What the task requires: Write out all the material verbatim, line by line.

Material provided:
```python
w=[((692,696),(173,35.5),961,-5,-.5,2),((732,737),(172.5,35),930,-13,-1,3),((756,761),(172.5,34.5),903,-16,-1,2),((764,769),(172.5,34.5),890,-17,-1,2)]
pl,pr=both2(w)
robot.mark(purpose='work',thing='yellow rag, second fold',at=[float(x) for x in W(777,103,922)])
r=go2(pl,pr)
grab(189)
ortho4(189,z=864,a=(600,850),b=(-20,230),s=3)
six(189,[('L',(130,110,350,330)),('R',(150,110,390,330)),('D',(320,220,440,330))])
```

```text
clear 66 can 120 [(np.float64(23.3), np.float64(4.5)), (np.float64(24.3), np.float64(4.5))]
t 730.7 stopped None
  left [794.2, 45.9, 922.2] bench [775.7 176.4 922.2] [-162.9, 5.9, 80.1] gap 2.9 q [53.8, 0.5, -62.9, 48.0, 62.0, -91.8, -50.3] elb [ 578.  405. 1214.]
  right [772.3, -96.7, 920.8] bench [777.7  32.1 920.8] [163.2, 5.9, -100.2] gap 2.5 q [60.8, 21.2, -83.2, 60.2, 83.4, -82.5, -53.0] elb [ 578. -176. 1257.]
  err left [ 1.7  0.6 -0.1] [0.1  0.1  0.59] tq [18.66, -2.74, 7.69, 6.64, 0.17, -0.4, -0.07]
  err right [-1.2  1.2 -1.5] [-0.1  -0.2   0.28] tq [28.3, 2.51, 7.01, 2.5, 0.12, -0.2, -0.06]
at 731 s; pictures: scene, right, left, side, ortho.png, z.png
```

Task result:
```python
w=[((692,696),(173,35.5),961,-5,-.5,2),((732,737),(172.5,35),930,-13,-1,3),((756,761),(172.5,34.5),903,-16,-1,2),((764,769),(172.5,34.5),890,-17,-1,2)]
pl,pr=both2(w)
robot.mark(purpose='work',thing='yellow rag, second fold',at=[float(x) for x in W(777,103,922)])
r=go2(pl,pr)
grab(189)
ortho4(189,z=864,a=(600,850),b=(-20,230),s=3)
six(189,[('L',(130,110,350,330)),('R',(150,110,390,330)),('D',(320,220,440,330))])
```

```text
clear 66 can 120 [(np.float64(23.3), np.float64(4.5)), (np.float64(24.3), np.float64(4.5))]
t 730.7 stopped None
  left [794.2, 45.9, 922.2] bench [775.7 176.4 922.2] [-162.9, 5.9, 80.1] gap 2.9 q [53.8, 0.5, -62.9, 48.0, 62.0, -91.8, -50.3] elb [ 578.  405. 1214.]
  right [772.3, -96.7, 920.8] bench [777.7  32.1 920.8] [163.2, 5.9, -100.2] gap 2.5 q [60.8, 21.2, -83.2, 60.2, 83.4, -82.5, -53.0] elb [ 578. -176. 1257.]
  err left [ 1.7  0.6 -0.1] [0.1  0.1  0.59] tq [18.66, -2.74, 7.69, 6.64, 0.17, -0.4, -0.07]
  err right [-1.2  1.2 -1.5] [-0.1  -0.2   0.28] tq [28.3, 2.51, 7.01, 2.5, 0.12, -0.2, -0.06]
at 731 s; pictures: scene, right, left, side, ortho.png, z.png
```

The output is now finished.